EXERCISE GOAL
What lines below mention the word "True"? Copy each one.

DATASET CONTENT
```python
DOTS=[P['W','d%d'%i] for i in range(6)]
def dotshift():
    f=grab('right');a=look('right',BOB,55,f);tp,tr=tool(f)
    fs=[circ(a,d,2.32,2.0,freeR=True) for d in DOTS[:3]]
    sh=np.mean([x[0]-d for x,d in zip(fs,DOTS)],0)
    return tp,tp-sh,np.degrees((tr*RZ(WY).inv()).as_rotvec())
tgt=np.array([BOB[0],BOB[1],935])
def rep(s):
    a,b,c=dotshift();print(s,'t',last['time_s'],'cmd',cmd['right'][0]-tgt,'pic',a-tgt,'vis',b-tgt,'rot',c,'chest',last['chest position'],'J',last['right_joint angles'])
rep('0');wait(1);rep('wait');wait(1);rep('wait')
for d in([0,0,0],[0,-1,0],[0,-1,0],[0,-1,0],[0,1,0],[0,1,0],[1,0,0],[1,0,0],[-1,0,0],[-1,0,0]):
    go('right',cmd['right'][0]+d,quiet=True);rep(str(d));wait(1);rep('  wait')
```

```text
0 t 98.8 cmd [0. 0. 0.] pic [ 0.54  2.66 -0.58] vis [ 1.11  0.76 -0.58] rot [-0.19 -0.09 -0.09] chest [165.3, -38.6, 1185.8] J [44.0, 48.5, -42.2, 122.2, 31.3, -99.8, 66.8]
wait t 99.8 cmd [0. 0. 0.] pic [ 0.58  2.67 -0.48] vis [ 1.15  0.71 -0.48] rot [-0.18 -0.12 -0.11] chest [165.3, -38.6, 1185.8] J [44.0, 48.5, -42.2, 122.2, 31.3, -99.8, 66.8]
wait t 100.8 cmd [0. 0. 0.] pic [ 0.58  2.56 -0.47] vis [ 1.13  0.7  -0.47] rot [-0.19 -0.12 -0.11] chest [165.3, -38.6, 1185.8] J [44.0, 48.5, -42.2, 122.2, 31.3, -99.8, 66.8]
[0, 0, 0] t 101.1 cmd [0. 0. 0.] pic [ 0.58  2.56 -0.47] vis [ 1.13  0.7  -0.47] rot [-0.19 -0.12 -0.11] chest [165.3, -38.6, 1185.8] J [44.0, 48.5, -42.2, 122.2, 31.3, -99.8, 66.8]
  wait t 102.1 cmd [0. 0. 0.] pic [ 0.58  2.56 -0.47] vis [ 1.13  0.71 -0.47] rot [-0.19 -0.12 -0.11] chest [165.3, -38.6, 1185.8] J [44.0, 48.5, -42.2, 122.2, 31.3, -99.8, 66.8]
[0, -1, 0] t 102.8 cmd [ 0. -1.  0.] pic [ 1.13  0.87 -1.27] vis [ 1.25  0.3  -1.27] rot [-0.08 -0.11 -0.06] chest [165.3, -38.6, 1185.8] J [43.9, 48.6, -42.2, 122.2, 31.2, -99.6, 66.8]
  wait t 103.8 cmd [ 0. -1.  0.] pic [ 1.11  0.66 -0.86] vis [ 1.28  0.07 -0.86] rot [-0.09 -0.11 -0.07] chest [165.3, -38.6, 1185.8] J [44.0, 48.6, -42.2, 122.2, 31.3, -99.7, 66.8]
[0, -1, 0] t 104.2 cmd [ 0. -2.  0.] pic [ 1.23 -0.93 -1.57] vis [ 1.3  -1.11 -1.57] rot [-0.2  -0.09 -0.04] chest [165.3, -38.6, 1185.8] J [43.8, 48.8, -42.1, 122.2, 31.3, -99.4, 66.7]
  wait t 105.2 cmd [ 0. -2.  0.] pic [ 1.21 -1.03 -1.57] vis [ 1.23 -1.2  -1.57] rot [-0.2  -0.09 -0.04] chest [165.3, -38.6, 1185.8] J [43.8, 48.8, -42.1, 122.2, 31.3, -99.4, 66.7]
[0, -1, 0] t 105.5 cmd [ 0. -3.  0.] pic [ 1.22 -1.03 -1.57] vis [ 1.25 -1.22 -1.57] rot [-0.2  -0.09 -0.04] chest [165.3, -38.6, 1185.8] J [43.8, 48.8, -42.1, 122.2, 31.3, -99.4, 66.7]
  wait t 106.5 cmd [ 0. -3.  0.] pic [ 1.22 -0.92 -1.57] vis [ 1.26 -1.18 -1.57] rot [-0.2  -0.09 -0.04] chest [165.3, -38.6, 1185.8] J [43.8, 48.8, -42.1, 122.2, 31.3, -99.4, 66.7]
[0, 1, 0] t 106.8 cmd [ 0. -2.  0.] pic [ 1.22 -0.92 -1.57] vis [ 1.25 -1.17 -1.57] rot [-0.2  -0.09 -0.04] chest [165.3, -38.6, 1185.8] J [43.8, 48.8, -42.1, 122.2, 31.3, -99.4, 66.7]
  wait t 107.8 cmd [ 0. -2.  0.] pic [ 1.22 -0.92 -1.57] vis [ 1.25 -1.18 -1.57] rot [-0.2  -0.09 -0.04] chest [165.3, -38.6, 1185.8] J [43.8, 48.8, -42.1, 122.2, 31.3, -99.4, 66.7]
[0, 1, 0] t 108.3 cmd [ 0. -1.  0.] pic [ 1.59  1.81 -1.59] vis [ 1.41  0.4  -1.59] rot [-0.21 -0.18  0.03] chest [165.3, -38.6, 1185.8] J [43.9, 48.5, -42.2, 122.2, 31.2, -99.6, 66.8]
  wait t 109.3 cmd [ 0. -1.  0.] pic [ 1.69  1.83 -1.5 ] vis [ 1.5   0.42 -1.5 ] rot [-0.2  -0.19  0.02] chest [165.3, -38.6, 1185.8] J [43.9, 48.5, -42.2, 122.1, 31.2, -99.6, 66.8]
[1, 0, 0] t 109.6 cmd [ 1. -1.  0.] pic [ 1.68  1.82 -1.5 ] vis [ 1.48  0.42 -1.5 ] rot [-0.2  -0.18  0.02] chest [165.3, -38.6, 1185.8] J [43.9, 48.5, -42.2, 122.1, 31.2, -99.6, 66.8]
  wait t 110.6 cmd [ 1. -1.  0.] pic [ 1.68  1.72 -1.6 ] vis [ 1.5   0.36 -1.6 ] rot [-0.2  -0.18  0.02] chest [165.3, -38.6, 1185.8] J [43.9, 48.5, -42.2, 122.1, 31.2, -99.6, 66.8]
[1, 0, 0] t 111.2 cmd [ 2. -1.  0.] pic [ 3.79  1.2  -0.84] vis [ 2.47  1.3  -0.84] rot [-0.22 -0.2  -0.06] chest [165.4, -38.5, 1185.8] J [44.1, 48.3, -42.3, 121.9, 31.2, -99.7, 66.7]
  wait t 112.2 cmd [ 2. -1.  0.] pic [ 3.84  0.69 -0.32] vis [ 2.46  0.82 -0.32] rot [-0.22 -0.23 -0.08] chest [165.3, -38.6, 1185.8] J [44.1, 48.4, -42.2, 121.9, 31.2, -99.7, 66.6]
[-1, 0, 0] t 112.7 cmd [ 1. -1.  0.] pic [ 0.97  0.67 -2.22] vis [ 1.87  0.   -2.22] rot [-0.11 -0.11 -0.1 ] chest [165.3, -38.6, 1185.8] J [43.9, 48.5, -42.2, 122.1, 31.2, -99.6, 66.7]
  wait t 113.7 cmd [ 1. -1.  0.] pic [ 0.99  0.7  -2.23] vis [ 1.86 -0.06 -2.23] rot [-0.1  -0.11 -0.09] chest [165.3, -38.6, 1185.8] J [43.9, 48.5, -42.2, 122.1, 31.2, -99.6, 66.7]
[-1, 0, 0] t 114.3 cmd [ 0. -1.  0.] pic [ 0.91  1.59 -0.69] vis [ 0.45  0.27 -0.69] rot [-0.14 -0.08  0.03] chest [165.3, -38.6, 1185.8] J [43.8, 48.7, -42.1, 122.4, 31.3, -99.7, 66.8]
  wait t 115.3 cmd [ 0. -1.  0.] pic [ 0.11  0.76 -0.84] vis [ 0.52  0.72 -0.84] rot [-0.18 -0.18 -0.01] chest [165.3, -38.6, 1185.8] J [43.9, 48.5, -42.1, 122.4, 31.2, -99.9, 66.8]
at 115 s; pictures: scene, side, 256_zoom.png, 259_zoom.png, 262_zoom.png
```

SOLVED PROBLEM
    fs=[circ(a,d,2.32,2.0,freeR=True) for d in DOTS[:3]]
    go('right',cmd['right'][0]+d,quiet=True);rep(str(d));wait(1);rep('  wait')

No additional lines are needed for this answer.